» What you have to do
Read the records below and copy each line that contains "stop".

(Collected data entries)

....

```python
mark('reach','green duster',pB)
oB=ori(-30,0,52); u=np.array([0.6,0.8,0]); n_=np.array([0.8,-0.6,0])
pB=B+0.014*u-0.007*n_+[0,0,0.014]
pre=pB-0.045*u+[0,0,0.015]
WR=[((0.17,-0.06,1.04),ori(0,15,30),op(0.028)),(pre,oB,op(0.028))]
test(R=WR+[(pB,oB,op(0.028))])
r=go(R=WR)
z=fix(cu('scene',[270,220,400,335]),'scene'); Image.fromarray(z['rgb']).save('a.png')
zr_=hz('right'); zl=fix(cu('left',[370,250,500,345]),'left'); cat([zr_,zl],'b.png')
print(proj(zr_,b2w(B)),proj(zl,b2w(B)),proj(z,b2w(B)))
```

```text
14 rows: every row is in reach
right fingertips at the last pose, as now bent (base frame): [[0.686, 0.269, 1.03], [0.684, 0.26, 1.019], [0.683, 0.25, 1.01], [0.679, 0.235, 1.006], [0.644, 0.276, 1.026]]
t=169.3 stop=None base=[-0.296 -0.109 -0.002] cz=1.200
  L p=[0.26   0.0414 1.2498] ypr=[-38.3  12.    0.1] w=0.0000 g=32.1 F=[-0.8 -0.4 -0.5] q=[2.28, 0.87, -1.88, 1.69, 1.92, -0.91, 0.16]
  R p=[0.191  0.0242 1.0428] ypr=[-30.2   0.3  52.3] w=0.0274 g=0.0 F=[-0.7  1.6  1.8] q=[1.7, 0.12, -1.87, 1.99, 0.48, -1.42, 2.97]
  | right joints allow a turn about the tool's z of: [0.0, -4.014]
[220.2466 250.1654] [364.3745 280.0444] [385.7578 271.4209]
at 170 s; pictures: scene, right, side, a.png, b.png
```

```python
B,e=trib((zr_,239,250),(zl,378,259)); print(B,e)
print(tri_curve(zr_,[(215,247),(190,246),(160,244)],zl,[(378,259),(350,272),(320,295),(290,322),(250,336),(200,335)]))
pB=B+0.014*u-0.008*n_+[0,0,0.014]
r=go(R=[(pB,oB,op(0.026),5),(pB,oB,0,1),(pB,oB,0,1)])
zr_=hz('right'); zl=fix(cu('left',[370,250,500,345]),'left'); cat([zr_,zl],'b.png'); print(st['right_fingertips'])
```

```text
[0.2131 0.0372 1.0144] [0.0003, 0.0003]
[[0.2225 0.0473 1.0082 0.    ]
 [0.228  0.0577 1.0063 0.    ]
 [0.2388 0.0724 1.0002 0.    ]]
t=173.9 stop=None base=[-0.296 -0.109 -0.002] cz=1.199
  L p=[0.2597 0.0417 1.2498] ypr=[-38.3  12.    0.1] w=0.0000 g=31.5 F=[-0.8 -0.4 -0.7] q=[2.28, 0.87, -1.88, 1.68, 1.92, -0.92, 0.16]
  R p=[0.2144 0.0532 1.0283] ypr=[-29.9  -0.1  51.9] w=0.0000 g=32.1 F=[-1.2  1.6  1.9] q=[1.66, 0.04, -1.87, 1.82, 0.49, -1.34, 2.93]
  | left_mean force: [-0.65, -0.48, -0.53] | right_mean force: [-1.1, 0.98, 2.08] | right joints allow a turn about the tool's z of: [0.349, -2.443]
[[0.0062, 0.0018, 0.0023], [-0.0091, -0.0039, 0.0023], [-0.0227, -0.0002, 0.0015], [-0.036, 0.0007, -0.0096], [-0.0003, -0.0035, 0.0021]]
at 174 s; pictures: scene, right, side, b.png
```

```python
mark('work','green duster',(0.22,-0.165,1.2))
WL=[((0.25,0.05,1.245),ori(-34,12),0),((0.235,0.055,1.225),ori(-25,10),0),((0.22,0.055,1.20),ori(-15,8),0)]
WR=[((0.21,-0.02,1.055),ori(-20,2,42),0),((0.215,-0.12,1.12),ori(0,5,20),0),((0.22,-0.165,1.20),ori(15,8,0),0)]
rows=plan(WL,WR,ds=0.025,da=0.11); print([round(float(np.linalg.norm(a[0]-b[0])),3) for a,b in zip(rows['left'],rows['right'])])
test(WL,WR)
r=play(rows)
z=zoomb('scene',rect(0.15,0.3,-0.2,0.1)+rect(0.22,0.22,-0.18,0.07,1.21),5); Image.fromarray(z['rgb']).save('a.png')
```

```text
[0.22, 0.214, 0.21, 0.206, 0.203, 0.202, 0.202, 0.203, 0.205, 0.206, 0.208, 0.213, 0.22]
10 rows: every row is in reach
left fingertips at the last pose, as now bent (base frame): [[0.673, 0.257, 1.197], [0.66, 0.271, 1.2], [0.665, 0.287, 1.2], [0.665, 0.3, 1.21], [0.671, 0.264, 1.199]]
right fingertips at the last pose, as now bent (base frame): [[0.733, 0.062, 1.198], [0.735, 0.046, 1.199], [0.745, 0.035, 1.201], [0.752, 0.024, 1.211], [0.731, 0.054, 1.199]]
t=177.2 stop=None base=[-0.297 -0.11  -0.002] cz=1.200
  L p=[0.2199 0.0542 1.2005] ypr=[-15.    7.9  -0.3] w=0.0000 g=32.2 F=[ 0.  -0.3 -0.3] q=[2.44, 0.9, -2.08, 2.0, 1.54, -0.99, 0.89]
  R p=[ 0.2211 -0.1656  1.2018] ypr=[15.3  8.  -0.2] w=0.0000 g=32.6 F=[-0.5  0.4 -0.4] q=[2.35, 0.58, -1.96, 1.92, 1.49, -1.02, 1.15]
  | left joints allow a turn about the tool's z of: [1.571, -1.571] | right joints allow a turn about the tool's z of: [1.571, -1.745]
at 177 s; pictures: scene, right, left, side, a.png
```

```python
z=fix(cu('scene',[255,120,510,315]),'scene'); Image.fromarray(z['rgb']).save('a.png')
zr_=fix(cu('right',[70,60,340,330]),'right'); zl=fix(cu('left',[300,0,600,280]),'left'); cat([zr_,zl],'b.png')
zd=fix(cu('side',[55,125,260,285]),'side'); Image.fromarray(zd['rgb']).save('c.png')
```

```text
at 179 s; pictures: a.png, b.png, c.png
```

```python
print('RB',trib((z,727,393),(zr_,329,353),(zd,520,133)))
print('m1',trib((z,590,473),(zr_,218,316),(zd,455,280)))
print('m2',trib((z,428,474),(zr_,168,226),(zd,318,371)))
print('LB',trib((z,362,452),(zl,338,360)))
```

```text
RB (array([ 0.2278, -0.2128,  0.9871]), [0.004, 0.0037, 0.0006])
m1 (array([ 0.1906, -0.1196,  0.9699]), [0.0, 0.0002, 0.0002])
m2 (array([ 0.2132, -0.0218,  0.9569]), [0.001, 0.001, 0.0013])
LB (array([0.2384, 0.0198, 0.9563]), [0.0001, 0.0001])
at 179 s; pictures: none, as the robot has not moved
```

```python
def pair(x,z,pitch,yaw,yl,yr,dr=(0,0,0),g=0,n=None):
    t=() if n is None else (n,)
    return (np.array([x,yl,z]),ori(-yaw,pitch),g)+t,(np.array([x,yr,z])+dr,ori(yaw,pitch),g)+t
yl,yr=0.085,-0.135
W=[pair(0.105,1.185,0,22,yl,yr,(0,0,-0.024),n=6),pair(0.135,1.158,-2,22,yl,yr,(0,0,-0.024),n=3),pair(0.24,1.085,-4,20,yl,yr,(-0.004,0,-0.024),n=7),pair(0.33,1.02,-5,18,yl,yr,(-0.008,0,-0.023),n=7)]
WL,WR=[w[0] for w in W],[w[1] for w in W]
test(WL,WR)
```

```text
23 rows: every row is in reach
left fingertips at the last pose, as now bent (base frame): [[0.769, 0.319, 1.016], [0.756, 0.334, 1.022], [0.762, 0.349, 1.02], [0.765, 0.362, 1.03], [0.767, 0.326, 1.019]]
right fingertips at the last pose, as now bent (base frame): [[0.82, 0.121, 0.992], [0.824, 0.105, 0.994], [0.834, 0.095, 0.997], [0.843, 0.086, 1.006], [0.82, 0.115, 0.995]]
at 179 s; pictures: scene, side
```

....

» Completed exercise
t=169.3 stop=None base=[-0.296 -0.109 -0.002] cz=1.200
t=173.9 stop=None base=[-0.296 -0.109 -0.002] cz=1.199
t=177.2 stop=None base=[-0.297 -0.11  -0.002] cz=1.200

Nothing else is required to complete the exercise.